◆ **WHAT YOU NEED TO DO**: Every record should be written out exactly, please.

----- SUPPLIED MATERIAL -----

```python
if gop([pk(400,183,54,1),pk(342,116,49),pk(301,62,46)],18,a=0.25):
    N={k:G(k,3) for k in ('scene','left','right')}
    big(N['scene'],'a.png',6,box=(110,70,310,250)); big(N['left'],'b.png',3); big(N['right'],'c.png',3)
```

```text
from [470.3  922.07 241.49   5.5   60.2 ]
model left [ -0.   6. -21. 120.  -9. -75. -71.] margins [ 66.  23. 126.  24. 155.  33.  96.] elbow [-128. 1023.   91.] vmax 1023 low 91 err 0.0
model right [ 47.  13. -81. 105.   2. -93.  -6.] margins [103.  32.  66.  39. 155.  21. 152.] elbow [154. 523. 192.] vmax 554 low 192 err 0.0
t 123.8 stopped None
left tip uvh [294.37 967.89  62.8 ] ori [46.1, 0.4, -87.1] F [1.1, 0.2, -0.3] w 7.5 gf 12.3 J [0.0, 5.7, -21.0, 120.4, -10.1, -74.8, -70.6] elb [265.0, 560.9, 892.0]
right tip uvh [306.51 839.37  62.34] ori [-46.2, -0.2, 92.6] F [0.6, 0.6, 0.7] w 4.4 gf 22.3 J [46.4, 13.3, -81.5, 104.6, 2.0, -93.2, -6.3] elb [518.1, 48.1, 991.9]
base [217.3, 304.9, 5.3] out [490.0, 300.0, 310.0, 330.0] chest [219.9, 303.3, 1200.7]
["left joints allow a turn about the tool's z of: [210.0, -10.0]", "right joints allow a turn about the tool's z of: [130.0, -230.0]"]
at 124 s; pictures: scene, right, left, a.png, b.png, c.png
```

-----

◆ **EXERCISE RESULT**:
```python
if gop([pk(400,183,54,1),pk(342,116,49),pk(301,62,46)],18,a=0.25):
    N={k:G(k,3) for k in ('scene','left','right')}
    big(N['scene'],'a.png',6,box=(110,70,310,250)); big(N['left'],'b.png',3); big(N['right'],'c.png',3)
```

```text
from [470.3  922.07 241.49   5.5   60.2 ]
model left [ -0.   6. -21. 120.  -9. -75. -71.] margins [ 66.  23. 126.  24. 155.  33.  96.] elbow [-128. 1023.   91.] vmax 1023 low 91 err 0.0
model right [ 47.  13. -81. 105.   2. -93.  -6.] margins [103.  32.  66.  39. 155.  21. 152.] elbow [154. 523. 192.] vmax 554 low 192 err 0.0
t 123.8 stopped None
left tip uvh [294.37 967.89  62.8 ] ori [46.1, 0.4, -87.1] F [1.1, 0.2, -0.3] w 7.5 gf 12.3 J [0.0, 5.7, -21.0, 120.4, -10.1, -74.8, -70.6] elb [265.0, 560.9, 892.0]
right tip uvh [306.51 839.37  62.34] ori [-46.2, -0.2, 92.6] F [0.6, 0.6, 0.7] w 4.4 gf 22.3 J [46.4, 13.3, -81.5, 104.6, 2.0, -93.2, -6.3] elb [518.1, 48.1, 991.9]
base [217.3, 304.9, 5.3] out [490.0, 300.0, 310.0, 330.0] chest [219.9, 303.3, 1200.7]
["left joints allow a turn about the tool's z of: [210.0, -10.0]", "right joints allow a turn about the tool's z of: [130.0, -230.0]"]
at 124 s; pictures: scene, right, left, a.png, b.png, c.png
```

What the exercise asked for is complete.